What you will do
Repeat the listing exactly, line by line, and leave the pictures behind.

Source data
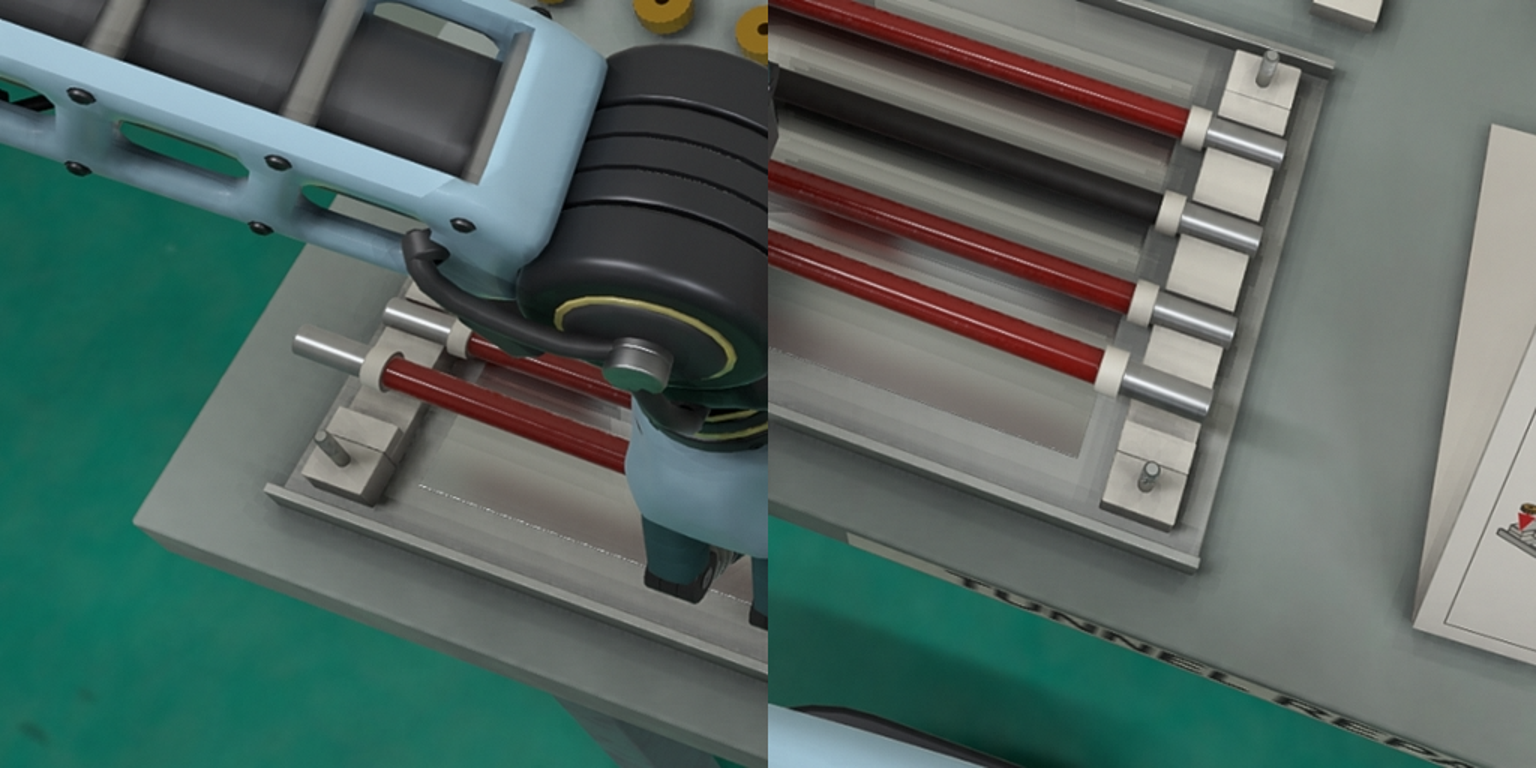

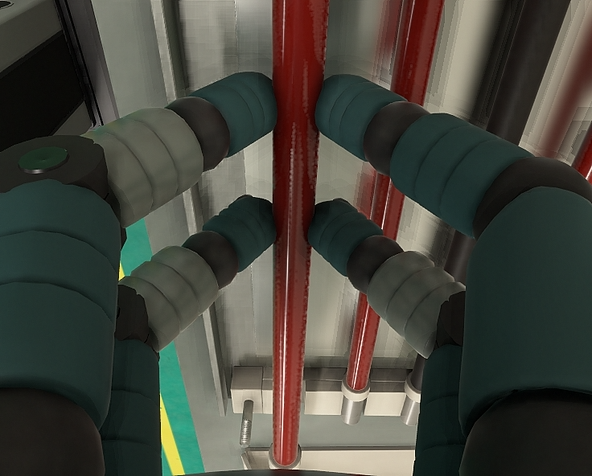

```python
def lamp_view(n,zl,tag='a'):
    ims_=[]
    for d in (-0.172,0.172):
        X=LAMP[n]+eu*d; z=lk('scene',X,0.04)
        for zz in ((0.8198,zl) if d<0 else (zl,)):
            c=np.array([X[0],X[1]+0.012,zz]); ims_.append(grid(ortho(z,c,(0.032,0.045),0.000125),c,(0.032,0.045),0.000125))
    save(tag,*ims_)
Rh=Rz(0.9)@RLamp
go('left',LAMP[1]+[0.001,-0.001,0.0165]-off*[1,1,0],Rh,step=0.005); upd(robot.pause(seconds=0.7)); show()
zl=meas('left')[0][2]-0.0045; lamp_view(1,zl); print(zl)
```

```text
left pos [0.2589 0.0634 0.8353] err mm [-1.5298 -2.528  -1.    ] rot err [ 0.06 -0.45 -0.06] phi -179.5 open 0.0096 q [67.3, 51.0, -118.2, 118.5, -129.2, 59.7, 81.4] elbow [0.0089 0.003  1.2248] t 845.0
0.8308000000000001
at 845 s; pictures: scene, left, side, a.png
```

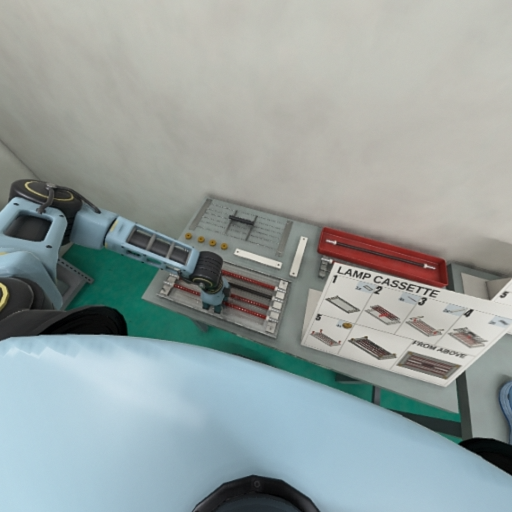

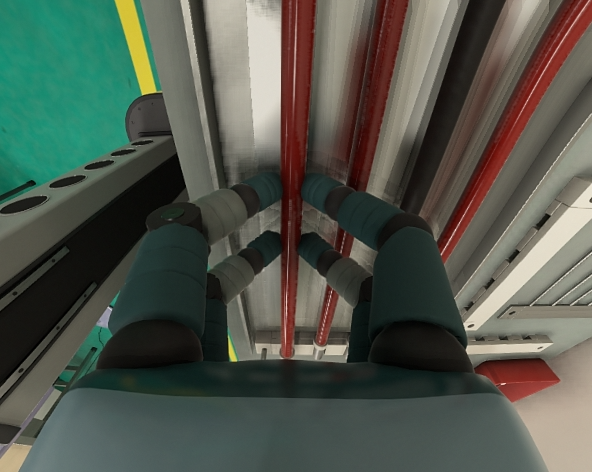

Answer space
```python
def lamp_view(n,zl,tag='a'):
    ims_=[]
    for d in (-0.172,0.172):
        X=LAMP[n]+eu*d; z=lk('scene',X,0.04)
        for zz in ((0.8198,zl) if d<0 else (zl,)):
            c=np.array([X[0],X[1]+0.012,zz]); ims_.append(grid(ortho(z,c,(0.032,0.045),0.000125),c,(0.032,0.045),0.000125))
    save(tag,*ims_)
Rh=Rz(0.9)@RLamp
go('left',LAMP[1]+[0.001,-0.001,0.0165]-off*[1,1,0],Rh,step=0.005); upd(robot.pause(seconds=0.7)); show()
zl=meas('left')[0][2]-0.0045; lamp_view(1,zl); print(zl)
```

```text
left pos [0.2589 0.0634 0.8353] err mm [-1.5298 -2.528  -1.    ] rot err [ 0.06 -0.45 -0.06] phi -179.5 open 0.0096 q [67.3, 51.0, -118.2, 118.5, -129.2, 59.7, 81.4] elbow [0.0089 0.003  1.2248] t 845.0
0.8308000000000001
at 845 s; pictures: scene, left, side, a.png
```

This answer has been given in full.